Growing up, I lived in two small communities: Pollard, Arkansas and later in Qulin, Missouri. If you added up the populations of both ‘towns’ I’m pretty sure you wouldn’t get even close to 1,000.
Tiny towns apparently run in my family. My mother hails from a teeny-tiny town by the name of Fox, located in Stone County, Arkansas. She graduated from Rural Special High School with 15 people in her senior class, before moving across the state to attend the University of Arkansas. There she met my dad, also from a small community, and the rest was history.
To be honest with you, there’s not much in Fox, which is a big part of the community’s charm. After driving up the scariest mountain in Arkansas (that’s what I thought as a child at least) you’ll find a small convenience store with a gas pump, a post office and the Rural Special school. My family has a farm house (probably similar to what Yankee’s call “camps”) there on a road that’s named after our family.
Last year, my mother’s hometown learned that their post office was on the chopping block for possible closing by the United States Postal Service. The USPS decided to take a closer look at 3,600+ post offices that had an annual revenue of less than $27,500 a year.
Faced with further isolation, Fox’s residents launched a campaign to save their post office. Petitions, letter writing campaigns and day trips to their Representative’s offices in Little Rock were kicked off. They banded together to hastily create a YouTube video explaining their situation. The video was featured by web-based Equal Voice Newspaper in an article on Fox’s fight to save the post office.

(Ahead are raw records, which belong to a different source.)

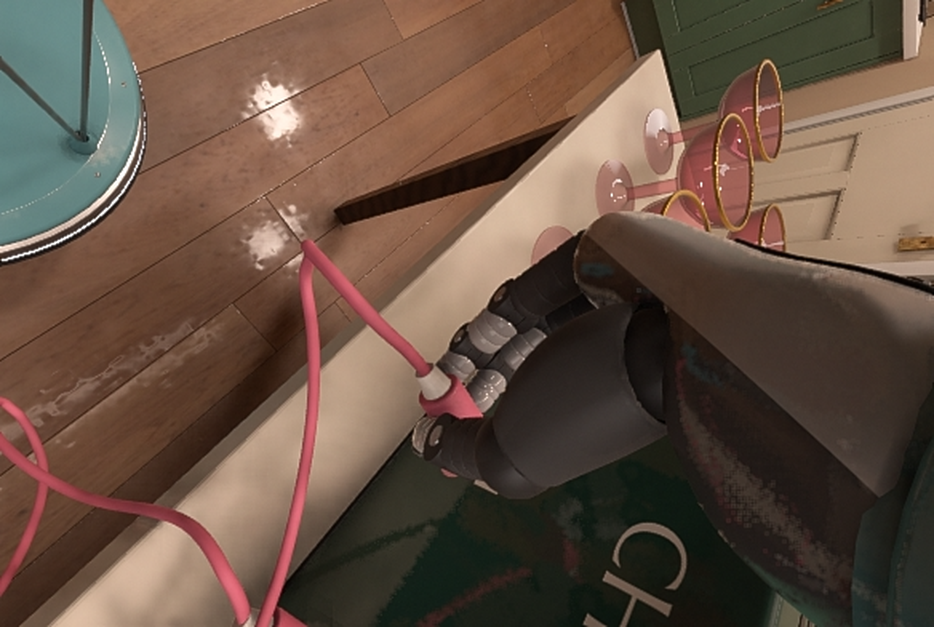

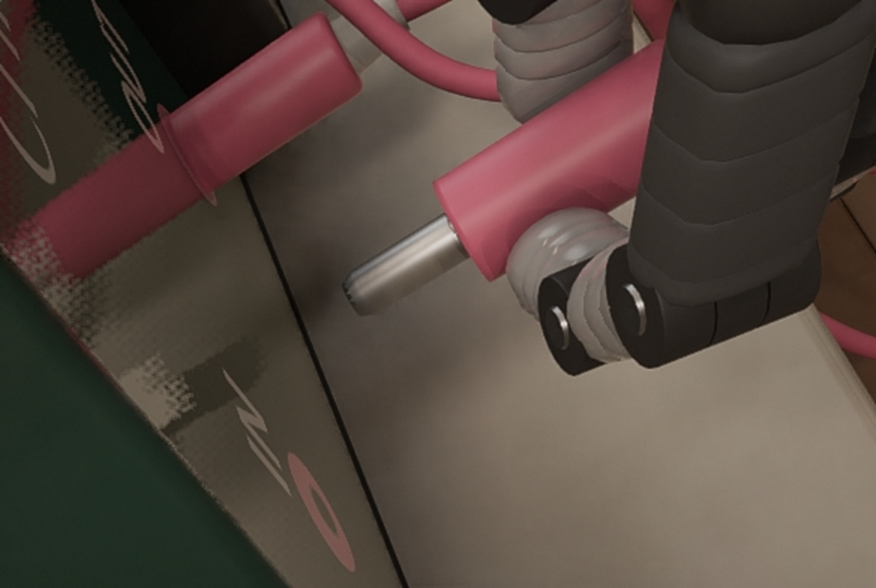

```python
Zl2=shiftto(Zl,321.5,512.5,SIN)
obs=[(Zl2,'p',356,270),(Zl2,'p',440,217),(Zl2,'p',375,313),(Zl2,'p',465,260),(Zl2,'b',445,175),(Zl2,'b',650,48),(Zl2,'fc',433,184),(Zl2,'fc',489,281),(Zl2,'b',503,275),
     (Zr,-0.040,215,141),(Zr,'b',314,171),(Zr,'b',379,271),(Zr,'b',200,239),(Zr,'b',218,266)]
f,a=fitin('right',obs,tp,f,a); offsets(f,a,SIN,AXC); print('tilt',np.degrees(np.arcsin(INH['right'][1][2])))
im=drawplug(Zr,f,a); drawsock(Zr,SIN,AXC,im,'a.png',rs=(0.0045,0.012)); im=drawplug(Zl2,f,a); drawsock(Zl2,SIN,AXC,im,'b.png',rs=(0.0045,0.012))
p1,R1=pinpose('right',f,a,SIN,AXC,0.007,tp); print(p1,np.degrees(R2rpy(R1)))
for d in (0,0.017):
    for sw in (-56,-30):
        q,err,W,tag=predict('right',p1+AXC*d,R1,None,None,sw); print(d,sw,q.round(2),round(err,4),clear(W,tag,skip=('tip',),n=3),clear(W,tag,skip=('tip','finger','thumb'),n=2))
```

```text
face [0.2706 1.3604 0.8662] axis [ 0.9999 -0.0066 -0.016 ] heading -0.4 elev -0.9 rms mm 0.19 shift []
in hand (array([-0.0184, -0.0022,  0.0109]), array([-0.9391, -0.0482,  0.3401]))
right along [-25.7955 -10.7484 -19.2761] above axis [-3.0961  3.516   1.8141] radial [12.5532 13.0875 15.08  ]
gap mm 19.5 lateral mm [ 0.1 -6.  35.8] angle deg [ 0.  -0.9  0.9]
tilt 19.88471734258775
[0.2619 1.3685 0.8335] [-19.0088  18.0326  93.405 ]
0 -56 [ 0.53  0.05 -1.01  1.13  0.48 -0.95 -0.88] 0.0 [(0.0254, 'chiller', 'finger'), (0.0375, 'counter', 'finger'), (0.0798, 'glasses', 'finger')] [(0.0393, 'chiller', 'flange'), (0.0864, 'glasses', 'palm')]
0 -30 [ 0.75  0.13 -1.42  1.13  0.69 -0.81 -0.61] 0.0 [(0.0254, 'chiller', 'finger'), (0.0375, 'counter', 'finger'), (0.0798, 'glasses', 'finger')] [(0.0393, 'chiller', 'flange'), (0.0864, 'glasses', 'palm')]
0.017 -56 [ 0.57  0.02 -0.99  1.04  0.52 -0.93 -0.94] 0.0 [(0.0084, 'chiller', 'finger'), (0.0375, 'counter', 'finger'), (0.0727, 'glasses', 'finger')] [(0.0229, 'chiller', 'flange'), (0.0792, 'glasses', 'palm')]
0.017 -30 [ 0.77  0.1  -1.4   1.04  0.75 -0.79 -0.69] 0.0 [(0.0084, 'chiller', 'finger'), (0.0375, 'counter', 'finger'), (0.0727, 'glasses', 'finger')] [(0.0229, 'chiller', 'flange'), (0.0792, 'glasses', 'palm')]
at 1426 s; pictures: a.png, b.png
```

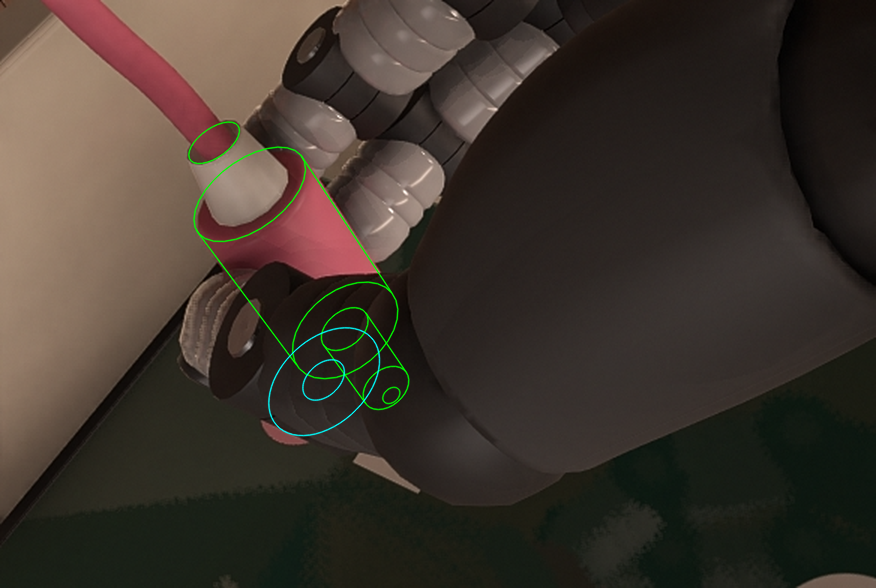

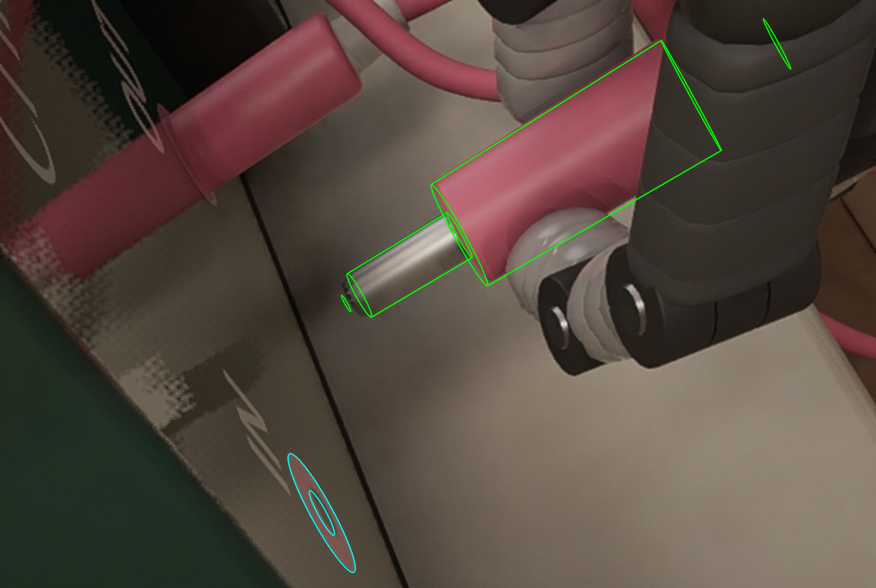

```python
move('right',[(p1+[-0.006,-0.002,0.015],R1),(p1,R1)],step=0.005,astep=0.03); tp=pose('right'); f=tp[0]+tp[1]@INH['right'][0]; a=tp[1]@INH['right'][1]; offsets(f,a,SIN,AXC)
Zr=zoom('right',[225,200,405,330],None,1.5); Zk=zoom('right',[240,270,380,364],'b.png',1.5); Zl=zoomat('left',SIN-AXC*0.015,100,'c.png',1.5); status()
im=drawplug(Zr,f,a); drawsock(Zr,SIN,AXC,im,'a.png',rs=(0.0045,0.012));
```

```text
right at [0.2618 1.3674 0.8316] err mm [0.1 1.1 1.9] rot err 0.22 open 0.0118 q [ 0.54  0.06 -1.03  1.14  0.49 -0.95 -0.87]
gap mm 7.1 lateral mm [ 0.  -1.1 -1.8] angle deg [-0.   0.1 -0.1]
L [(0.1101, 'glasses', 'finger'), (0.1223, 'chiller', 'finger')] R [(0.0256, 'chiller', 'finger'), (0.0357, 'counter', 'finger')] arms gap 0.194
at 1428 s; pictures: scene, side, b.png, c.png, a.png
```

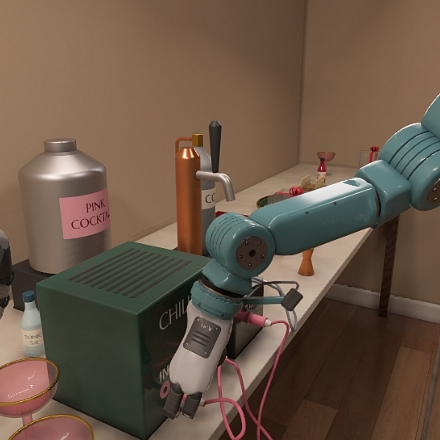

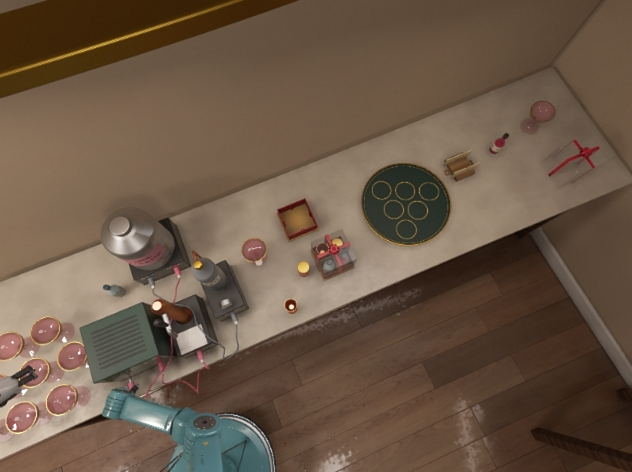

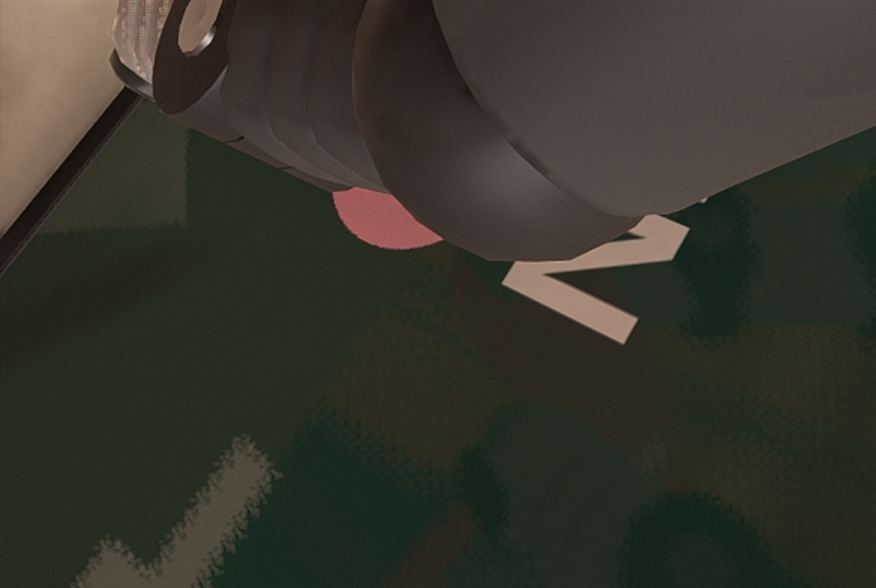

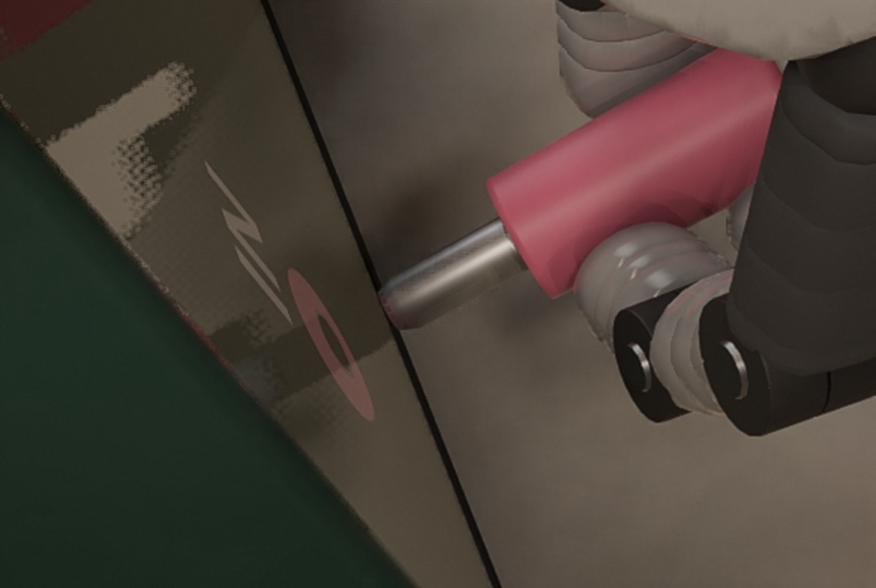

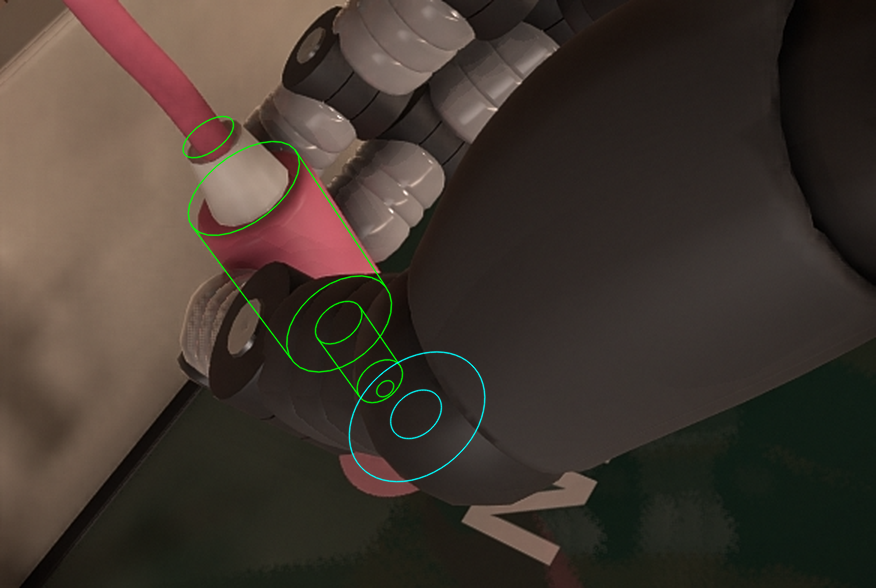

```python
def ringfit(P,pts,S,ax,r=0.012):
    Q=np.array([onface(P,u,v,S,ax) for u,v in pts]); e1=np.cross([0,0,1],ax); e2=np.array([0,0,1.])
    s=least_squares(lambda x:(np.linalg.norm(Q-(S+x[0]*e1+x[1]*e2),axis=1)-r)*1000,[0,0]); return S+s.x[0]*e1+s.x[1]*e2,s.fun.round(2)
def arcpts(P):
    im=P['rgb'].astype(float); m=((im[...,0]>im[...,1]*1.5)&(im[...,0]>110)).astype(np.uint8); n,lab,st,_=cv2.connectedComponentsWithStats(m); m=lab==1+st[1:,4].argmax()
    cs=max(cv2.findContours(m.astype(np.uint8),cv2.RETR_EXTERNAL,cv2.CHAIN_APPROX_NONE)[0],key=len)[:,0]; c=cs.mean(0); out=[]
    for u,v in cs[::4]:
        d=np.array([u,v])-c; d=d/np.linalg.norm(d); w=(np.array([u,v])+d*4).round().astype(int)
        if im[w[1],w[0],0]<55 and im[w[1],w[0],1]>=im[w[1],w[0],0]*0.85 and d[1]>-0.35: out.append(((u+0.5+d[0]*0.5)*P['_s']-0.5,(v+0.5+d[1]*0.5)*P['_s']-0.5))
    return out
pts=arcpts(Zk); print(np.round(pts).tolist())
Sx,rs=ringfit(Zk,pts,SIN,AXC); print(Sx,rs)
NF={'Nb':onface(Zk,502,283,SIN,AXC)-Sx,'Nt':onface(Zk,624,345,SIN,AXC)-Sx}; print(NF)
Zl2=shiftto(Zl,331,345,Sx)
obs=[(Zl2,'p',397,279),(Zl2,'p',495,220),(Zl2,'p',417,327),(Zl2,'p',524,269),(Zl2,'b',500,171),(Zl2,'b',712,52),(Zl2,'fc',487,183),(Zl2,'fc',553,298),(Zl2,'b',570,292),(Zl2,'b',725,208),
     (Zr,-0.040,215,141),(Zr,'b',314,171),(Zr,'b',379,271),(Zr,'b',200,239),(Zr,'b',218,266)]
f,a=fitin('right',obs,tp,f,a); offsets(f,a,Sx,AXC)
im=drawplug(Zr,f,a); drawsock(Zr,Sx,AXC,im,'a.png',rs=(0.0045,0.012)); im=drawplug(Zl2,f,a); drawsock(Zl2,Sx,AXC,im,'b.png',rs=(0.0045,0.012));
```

Guess who saw their story?
New York Times reporter Campbell Robertson and photographer Steve Hebert came to Fox for a story on the community’s response to the threat of the post office being closed. Robertson & Hebert also visited neighboring communities of Prim, Ida and Tilly, which are also facing similar situations.
If you’ve never lived in a rural community, you might not understand the importance of a local post office. Many residents in Fox live too far out to have a mailbox and have to pick up their mail at a post office box. Rural post offices are meeting places to catch up on community happenings and a chance for residents to gather the local gossip. I remember going to the Fox Post Office as a child with my mother to visit my Aunt Anita Sutterfield (or Aunt ‘Nity as I pronounced it) who worked there. She would always hook me up with the latest copy of a ‘scandal rag’ and laughed when I asked her for a family discount on stamps.
Many argue that the Internet has become the downfall of Post Offices across the country, with email steadily replacing the need for snail mail. But in rural communities like Fox, often Internet access is either not readily available or the aging generations are not computer savvy. In some cases, religion frowns on computer usage.
Anxiety in Fox runs deep. While the resident’s small YouTube campaign has garner attention on a national stage, it hasn’t detoured decisions…yet. Mounting political pressure has persuaded the USPS to declare a moratorium on the closings until May.
Until then, folks in Fox, my family included, can breathe the country air a little deeper.